Вскоре доктора позвали к телефону. В госпитале, должно быть, случилась очередная неотложность.

— Надо идти, надо идти, — повторял он, поговорив по телефону и стоя уже внизу у выхода.

А жена его в этот момент просила меня или совсем не писать о ней и ее муже или как-то «все это» зашифровать…

— Но почему?

— Несолидно как-то все это получается, — огорчилась она. — И я тут вела себя при вас не очень тактично. У вас может сложиться впечатление, что доктор Ермаков во всем уступает жене, что он боится жены. А он, вы знаете, ничего и никого не боится. И к Борвенкову он не может изменить своего отношения. Вот такой, ну, упрямый, что ли…

— Надо идти, — еще раз крикнул снизу доктор, уже раздраженно.

Я проводил их до угла дома и вернулся к себе.

В плафоне снова зашевелилась ящерица, когда я зажег свет.

1978

ТРОМБ

Необыкновенно печальную эту, хотя и сугубо частную, нижеследующую историю, со столь же романтическим, сколь и непривычным для нас скандалезным оттенком, любой непредвзятый исследователь, пожелавший надежно приблизиться к истине, начал бы, думаю, непременно еще с похорон профессора Дукса.

1

Хоронили профессора Валентина Николаевича Дукса на Ваганьковском кладбище в хмурый полдень глубокой осени. Накрапывал мелкий дождь. И ораторы от министерства и института, которым руководил профессор, торопливо, точно в нервическом ознобе, читали свои длинные речи, ограждая ладонями машинописный текст.

Речи эти, как часто бывает, не имели даже отдаленного отношения к личности покойного, к сущности его жизни. И, услышав уже первые фразы, инженер Мещеряков не старался больше вслушиваться в них. Стоял растерянный, точно оглушенный несчастьем.

Тех нескольких плах, что выстланы у могилы, хватило только для официальных представителей и ближайших родственников.

Мещеряков же, пришедший позднее, стоял на отшибе, уцепившись за осклизлый куст бузины, свисавший над чьим-то гранитным надгробием.

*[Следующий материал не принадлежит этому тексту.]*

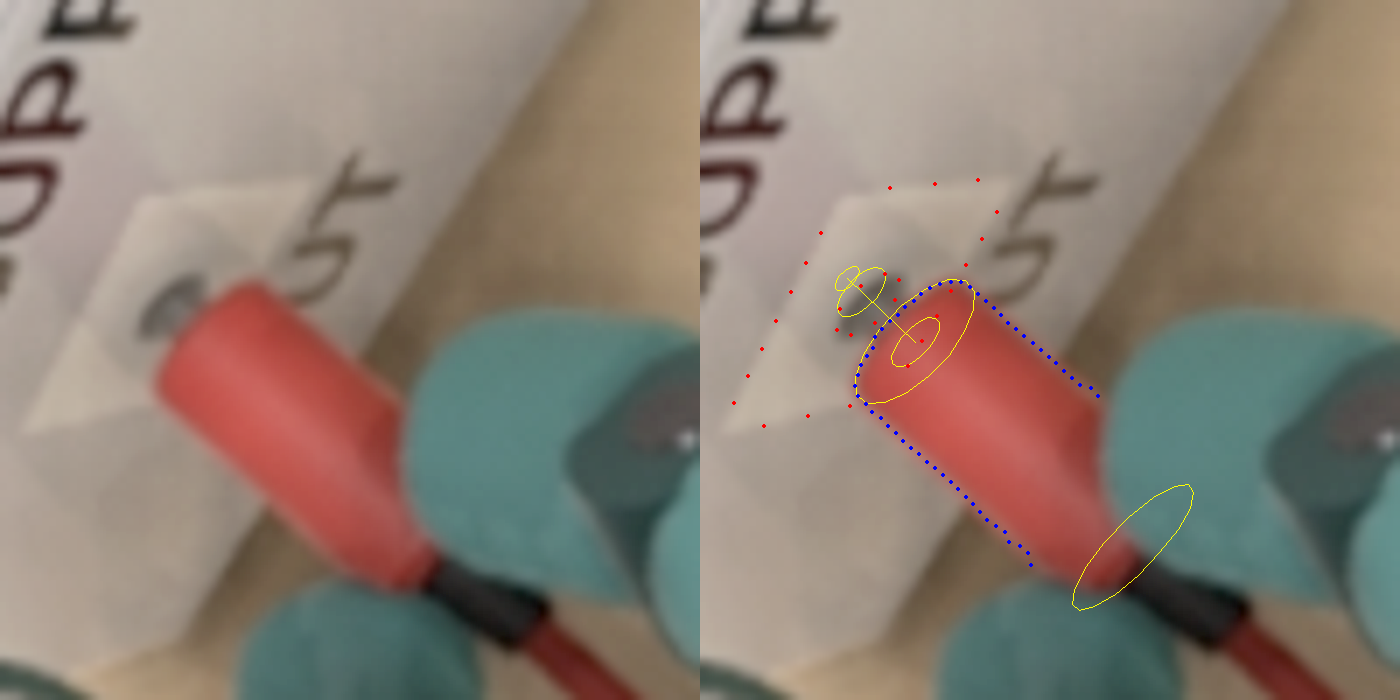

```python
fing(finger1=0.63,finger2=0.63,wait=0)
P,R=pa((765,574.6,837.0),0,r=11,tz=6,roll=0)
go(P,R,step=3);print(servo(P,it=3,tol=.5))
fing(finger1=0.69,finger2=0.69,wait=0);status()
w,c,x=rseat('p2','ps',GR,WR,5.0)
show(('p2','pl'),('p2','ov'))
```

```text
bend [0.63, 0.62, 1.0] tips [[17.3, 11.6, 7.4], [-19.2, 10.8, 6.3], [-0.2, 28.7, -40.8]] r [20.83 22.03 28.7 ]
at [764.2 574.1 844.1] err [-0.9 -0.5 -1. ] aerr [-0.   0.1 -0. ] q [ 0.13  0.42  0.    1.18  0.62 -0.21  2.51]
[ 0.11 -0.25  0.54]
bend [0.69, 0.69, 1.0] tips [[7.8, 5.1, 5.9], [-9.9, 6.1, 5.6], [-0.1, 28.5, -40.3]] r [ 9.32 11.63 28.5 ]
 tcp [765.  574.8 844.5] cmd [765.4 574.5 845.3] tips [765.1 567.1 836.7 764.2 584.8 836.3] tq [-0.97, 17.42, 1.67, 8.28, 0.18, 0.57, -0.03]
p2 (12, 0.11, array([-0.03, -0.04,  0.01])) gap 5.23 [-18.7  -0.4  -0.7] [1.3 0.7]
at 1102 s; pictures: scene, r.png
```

Однако ему, высокому, естественно возвышавшемуся над толпой, было отлично видно все еще красивое, строго сосредоточенное смертью, лицо покойного, бледные руки с очень длинными пальцами, уже отработавшие свое и навечно сложенные на груди, темно-коричневый костюм в крупную клетку и тупоносые головки югославских туфель.

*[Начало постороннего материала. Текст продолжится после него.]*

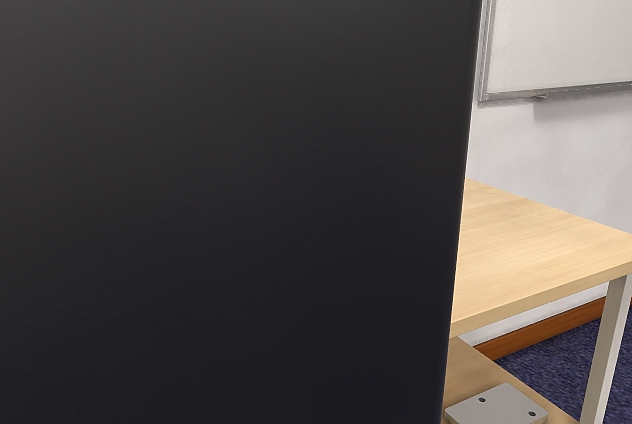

Ноги Мещерякова в точно таких туфлях вязли в мокрой, свежевзрытой глине предмогильного холмика. И зябкая дрожь, подымавшаяся по ногам от холодной скользкой глины, напоминала о чем-то, что не сразу выравнялось в четкое воспоминание.

И, казалось бы, незначительное это воспоминание очень сильно взволновало Мещерякова.

Это было, вспоминал он, уже после войны, в тысяча девятьсот сорок шестом или, может быть, сорок седьмом, вот в такой же октябрьский день, в конце октября. То собирался дождь, то накрапывал, как сейчас, то лил вовсю. А они, московские студенты, копали картошку. Приехало несколько институтов в помощь колхозникам.

И хотя Мещеряков не один раз за годы студенчества, как и его коллеги, выезжал на такие «помочи» в колхозы и совхозы, вспоминался ему у могилы Дукса только один сумрачный день к вечеру, в дожде и в холоде в открытом поле, обрамленном с трех сторон лесом и узенькой мелководной речушкой с незатейливым названием Рогожки.

У этой речушки после работы студенты и студентки отмывали от холодной налипшей грязи свои, как шутили они, непромокаемые башмаки-вездеходы, у многих единственные тогда на все случаи.

А колхозные девчонки, глядя в отдалении на студентов, кричали им что-то насмешливое, вроде того что будете теперь знать, городские господа-чистоплюи, почем колхозная картошка.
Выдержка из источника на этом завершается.